Düşünce Tarlası

15 Ekim 2008 Çarşamba

Etnik Siyasetin Tarihsici Zaafı




Etnik siyaset görüldüğü kadarıyla hep bir şiddet odağından destek almakta.

Etnik siyaset, İrlanda, İspanya vs de etnik şiddeti, bir “hak müadfaası” olarak meşrulaştırmaya çalıştı. Keza Türkiye örneğinde de , etnik şiddeti, meşru devlet güçlerinin karşısında meşru bir alternatif ordu gibi göstermek etnik siyasetçilerin başlıca gayreti.

Şiddeti meşrulaştırma gayretinin en büyük desteği ise tarihtir. Tarih hem, etnik gruplara ihtiyaç duydukları bir “derinlik” ve anlam verir hem de gösterdikleri şiddet için sürekli haklılaştırma malzemesi sunar. Şiddeti benimseyen etnik gruplarda tarih bir zulüm ve hak ihlalleri manzumesidir, bir ezilmişlik destanıdır.

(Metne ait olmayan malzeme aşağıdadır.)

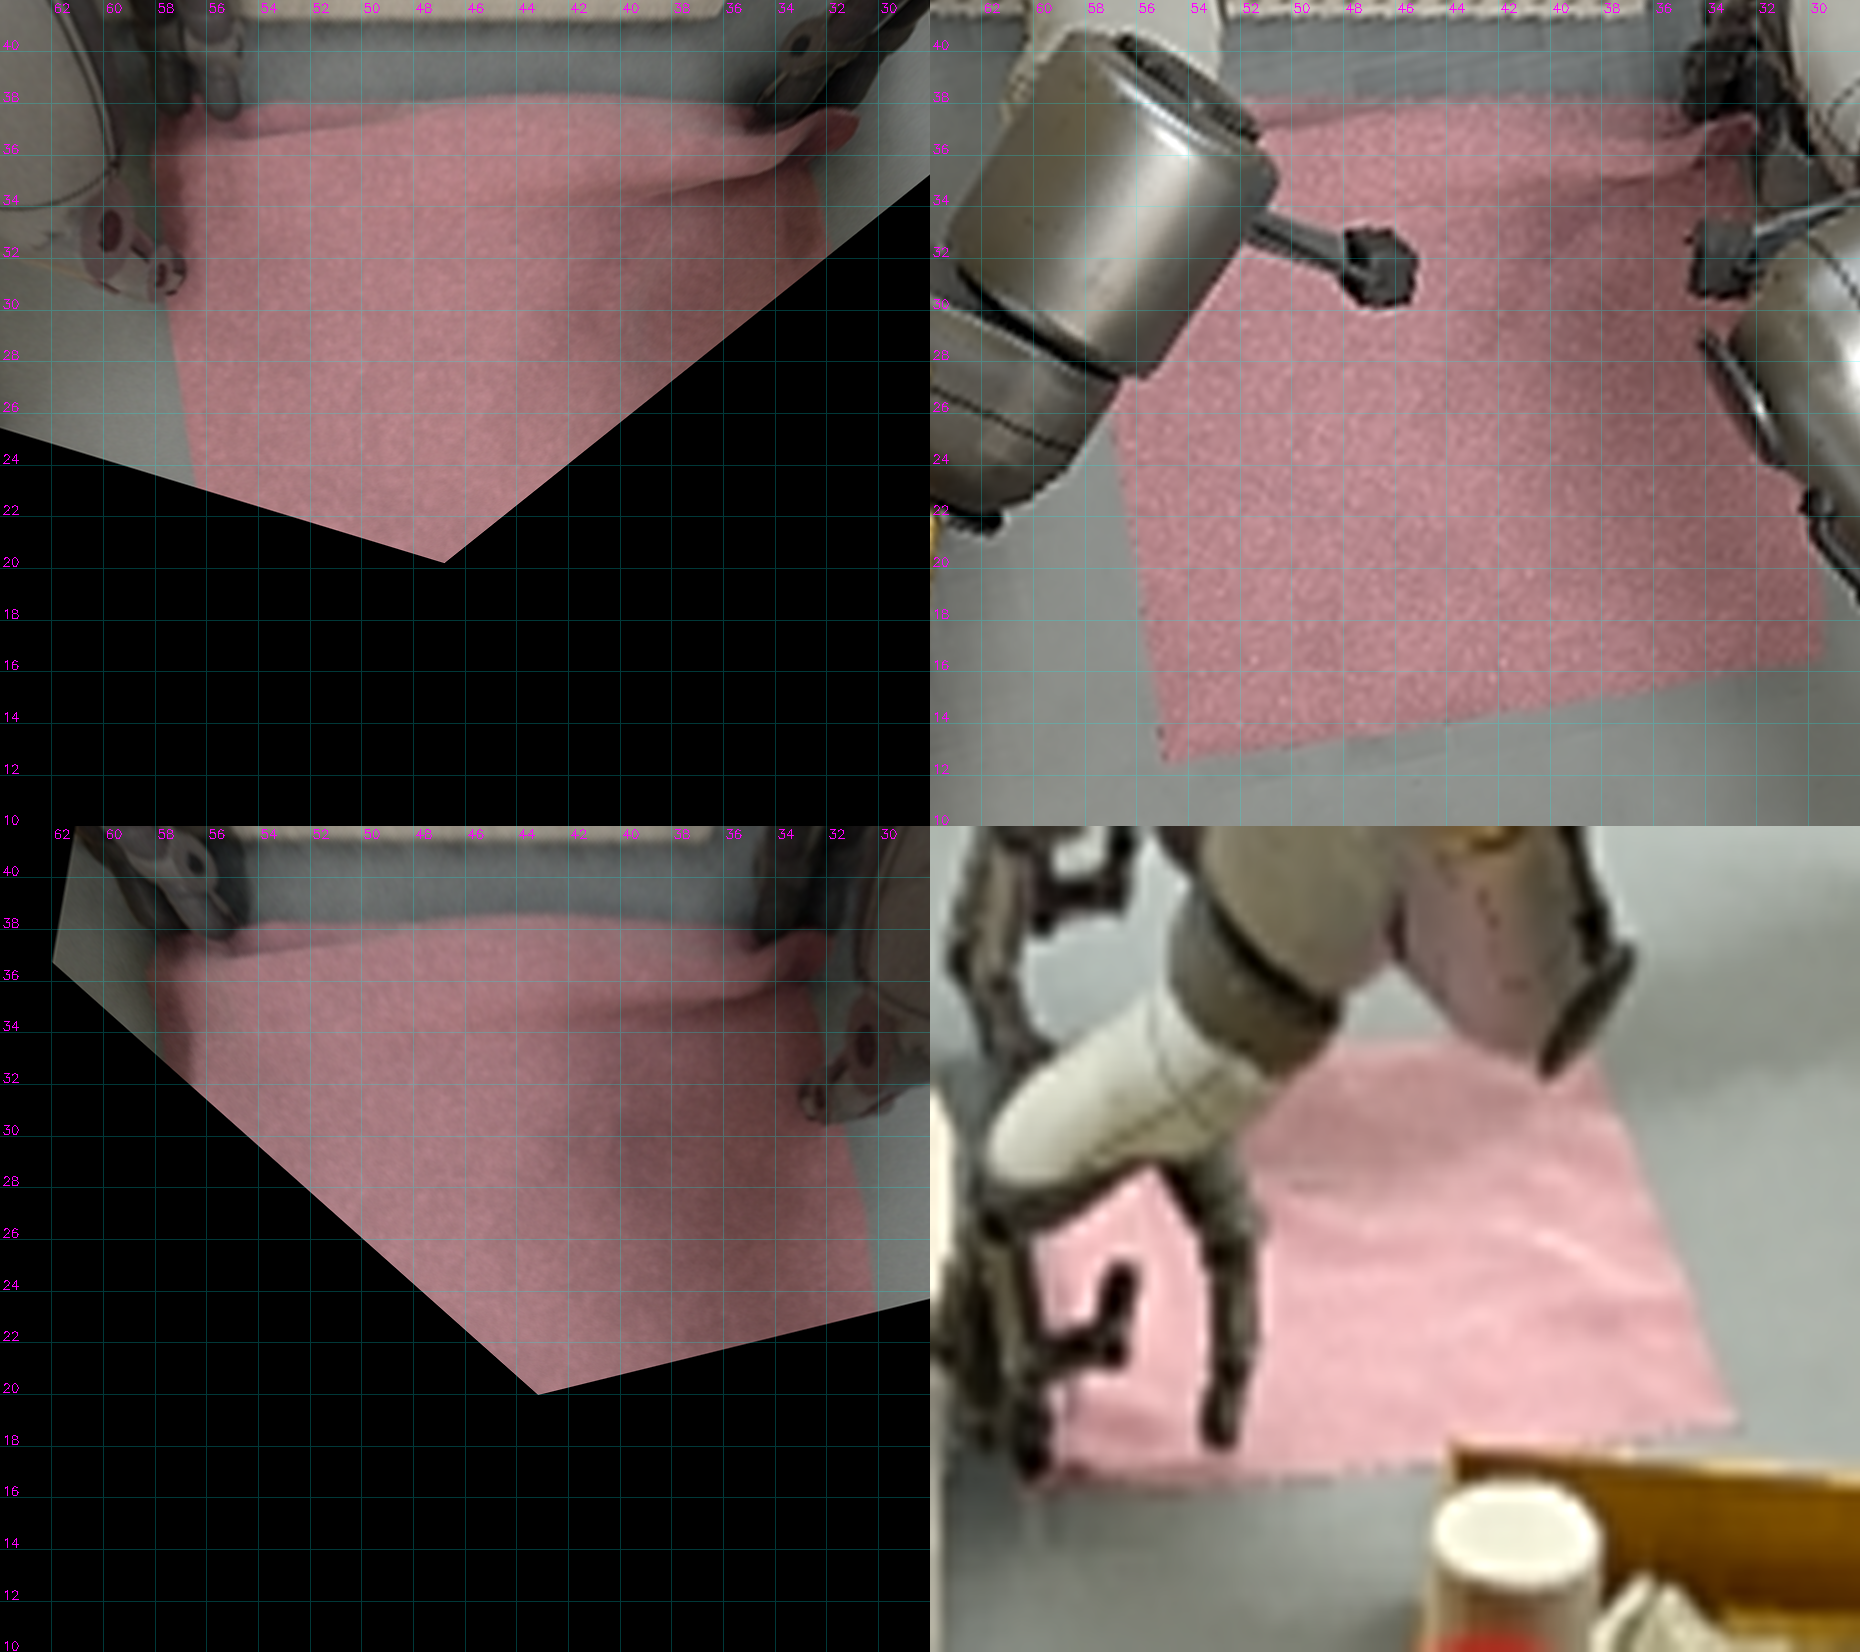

Tarih etnik şiddetin gelgeç bir hırçınlıktan ziyade kalıcı ve haklı bir eylem olduğu kanaatini yaratmaya çalışır.

Etnik grupların nispeten kapalı yapıları yüzünden etkilendikleri sosyo ekonomik kuram genellikle Marksizmdir. Dolayısıyla Marksizmin tarihsel materyalizmi, tarihsiciliği etnik şiddet için kuvvetli bir destek verir.

Tarihsici anlayışa göre tarih kaderdir aynı zamanda…

Marksist tarih tezi ile etnik gruplar, tarihsel ezilmişliklerinden kurtulmak için tarihin fasit dairesini silahlarıyla kırabileceklerini düşünürler. Yanlış bir bilinçlenmeyle lekeli o ezilmişlik ve zulüm geçmişlerini gerekirse kan dökerek değiştirecek ve kendi tarihlerini yazacaklardır. Etnik şiddetin yayınlarında sürekli çarpıcı,”bilinmeyen”, korkunç, iğrenç baskıların bulunması bu nefret ateşinin kavıdır. Mesaj: “Geçmişte başımıza gelenler gelecekte de gelsin istemiyorsanız, savaşın!”dır.

Tarihin kader kabul edilmesi, tarihin insan üzerinde âmir bir güç olduğu kabulüne dayanır.

Bu bakış gerek etnik grubun gerekse etnik grubun içinde yaşadığı çoğunluğun zihnî, sanatsal, coğrafî değişimlerine karşı kördür. Bu, intikam psikolojisinin kanlı gözleriyle bakmaktır dünyaya.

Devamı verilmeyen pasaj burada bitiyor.